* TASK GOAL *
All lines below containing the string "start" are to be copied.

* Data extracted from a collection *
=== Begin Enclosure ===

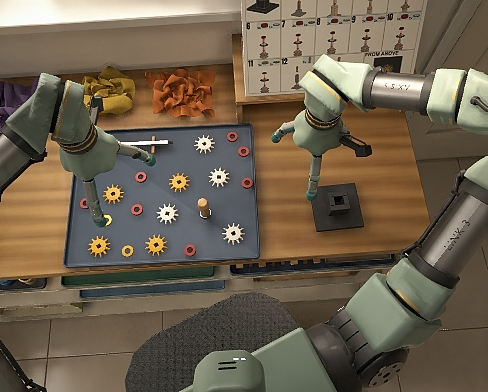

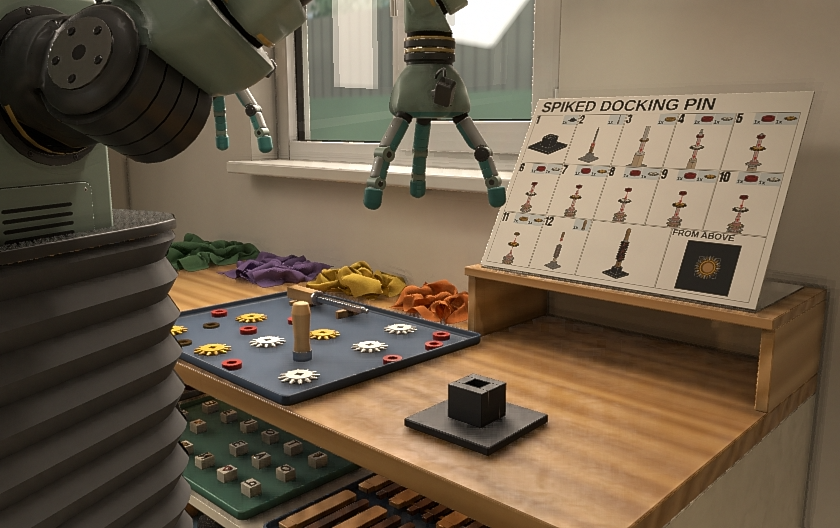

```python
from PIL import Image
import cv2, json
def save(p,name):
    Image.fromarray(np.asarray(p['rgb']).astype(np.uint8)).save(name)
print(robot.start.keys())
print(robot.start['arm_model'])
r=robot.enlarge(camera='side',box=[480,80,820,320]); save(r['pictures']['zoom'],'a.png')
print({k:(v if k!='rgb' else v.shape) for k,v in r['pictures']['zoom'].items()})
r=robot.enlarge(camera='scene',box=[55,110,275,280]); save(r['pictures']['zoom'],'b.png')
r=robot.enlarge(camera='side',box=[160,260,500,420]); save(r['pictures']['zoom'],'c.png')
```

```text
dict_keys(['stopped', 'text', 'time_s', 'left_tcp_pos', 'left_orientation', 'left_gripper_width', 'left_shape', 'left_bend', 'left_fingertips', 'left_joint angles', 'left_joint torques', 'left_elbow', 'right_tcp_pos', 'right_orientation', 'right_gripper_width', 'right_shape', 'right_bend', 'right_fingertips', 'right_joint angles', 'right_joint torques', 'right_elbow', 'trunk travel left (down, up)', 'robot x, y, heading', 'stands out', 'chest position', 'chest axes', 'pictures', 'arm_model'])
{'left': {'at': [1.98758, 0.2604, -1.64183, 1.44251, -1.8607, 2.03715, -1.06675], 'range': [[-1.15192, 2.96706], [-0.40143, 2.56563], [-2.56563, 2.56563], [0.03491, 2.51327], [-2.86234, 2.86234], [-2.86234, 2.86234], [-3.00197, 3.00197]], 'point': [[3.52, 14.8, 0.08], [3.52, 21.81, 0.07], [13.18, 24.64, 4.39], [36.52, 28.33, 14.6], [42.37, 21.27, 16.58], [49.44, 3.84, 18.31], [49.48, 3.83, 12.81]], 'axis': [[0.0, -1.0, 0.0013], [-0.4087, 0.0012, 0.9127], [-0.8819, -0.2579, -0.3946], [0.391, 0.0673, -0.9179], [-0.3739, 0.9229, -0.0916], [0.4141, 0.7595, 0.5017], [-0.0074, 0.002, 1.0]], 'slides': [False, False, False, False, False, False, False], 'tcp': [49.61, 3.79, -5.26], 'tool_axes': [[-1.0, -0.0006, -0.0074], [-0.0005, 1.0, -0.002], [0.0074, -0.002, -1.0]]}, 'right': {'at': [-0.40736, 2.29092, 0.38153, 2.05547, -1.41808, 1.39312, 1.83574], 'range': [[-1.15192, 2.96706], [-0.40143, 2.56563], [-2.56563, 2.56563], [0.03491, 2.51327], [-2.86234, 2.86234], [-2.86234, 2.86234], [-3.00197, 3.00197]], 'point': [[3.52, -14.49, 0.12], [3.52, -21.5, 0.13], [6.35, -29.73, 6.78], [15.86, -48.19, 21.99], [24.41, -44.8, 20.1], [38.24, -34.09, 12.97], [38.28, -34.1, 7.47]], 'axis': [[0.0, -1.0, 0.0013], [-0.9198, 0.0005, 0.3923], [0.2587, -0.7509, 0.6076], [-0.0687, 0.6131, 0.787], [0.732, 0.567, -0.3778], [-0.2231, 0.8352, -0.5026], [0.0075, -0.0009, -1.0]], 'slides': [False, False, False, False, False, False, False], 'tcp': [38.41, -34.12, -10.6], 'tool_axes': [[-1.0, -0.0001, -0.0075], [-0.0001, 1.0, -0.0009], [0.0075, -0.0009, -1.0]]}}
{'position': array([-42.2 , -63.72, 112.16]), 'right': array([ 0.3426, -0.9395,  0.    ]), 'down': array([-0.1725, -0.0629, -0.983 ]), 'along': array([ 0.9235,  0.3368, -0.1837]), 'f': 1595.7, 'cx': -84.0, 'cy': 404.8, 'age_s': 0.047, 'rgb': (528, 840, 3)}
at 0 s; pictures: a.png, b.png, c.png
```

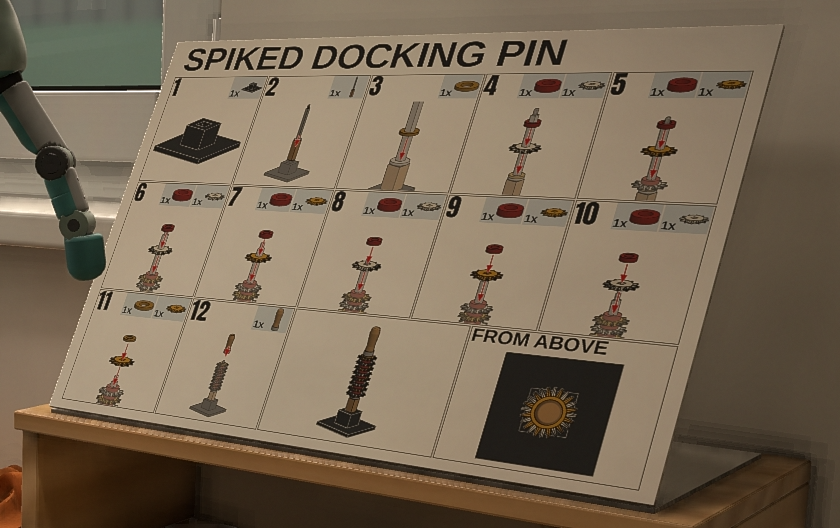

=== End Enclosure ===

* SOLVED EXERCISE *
print(robot.start.keys())
print(robot.start['arm_model'])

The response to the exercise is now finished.